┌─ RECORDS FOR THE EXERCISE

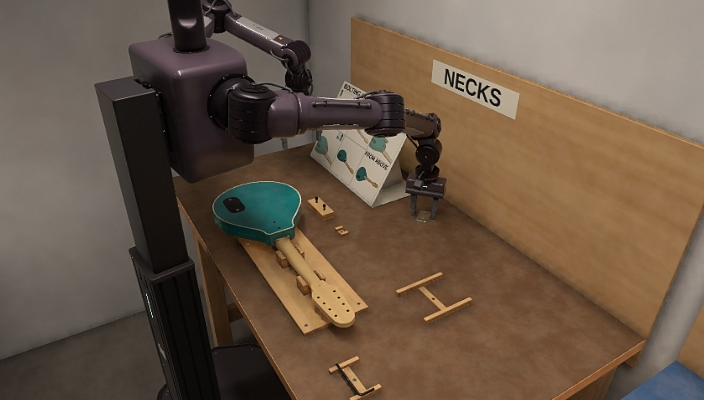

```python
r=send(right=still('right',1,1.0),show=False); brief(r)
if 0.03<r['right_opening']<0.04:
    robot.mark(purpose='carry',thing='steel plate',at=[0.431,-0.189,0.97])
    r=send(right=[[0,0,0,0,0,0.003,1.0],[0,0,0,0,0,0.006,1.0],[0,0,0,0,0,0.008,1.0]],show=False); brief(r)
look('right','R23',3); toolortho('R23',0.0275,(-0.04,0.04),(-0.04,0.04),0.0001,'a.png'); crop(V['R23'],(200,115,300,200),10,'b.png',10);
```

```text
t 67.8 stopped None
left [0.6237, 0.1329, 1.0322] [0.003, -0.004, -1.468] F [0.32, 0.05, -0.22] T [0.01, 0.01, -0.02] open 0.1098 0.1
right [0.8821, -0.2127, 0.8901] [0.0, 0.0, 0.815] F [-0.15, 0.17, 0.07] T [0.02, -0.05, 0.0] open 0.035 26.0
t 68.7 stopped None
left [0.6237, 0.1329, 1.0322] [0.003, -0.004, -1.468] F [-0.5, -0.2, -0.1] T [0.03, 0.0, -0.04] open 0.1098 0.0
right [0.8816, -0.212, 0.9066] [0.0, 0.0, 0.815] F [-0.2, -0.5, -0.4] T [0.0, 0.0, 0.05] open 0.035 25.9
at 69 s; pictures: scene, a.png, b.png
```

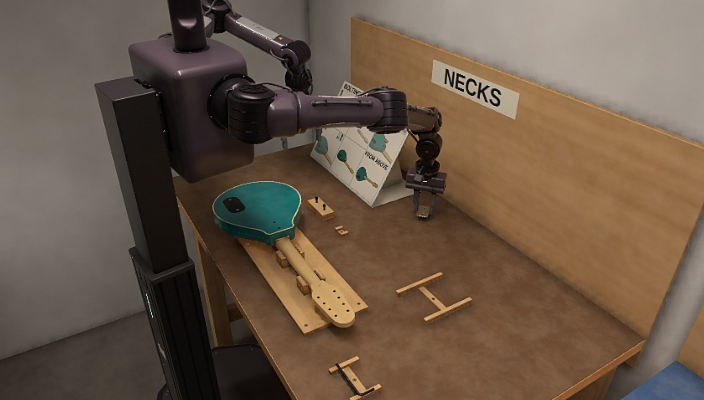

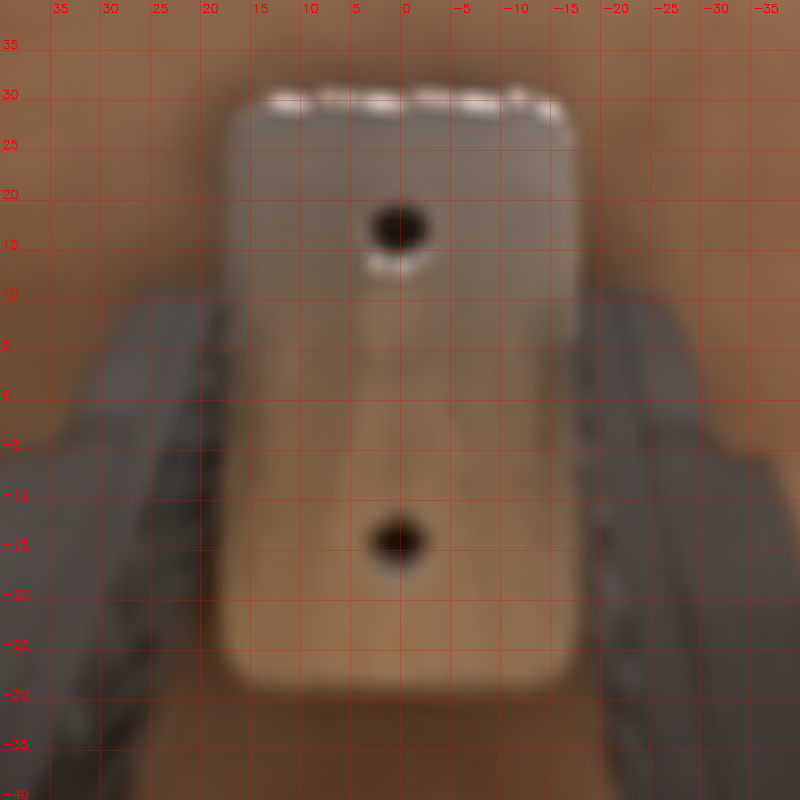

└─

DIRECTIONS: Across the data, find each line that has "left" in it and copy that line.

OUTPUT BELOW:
left [0.6237, 0.1329, 1.0322] [0.003, -0.004, -1.468] F [0.32, 0.05, -0.22] T [0.01, 0.01, -0.02] open 0.1098 0.1
left [0.6237, 0.1329, 1.0322] [0.003, -0.004, -1.468] F [-0.5, -0.2, -0.1] T [0.03, 0.0, -0.04] open 0.1098 0.0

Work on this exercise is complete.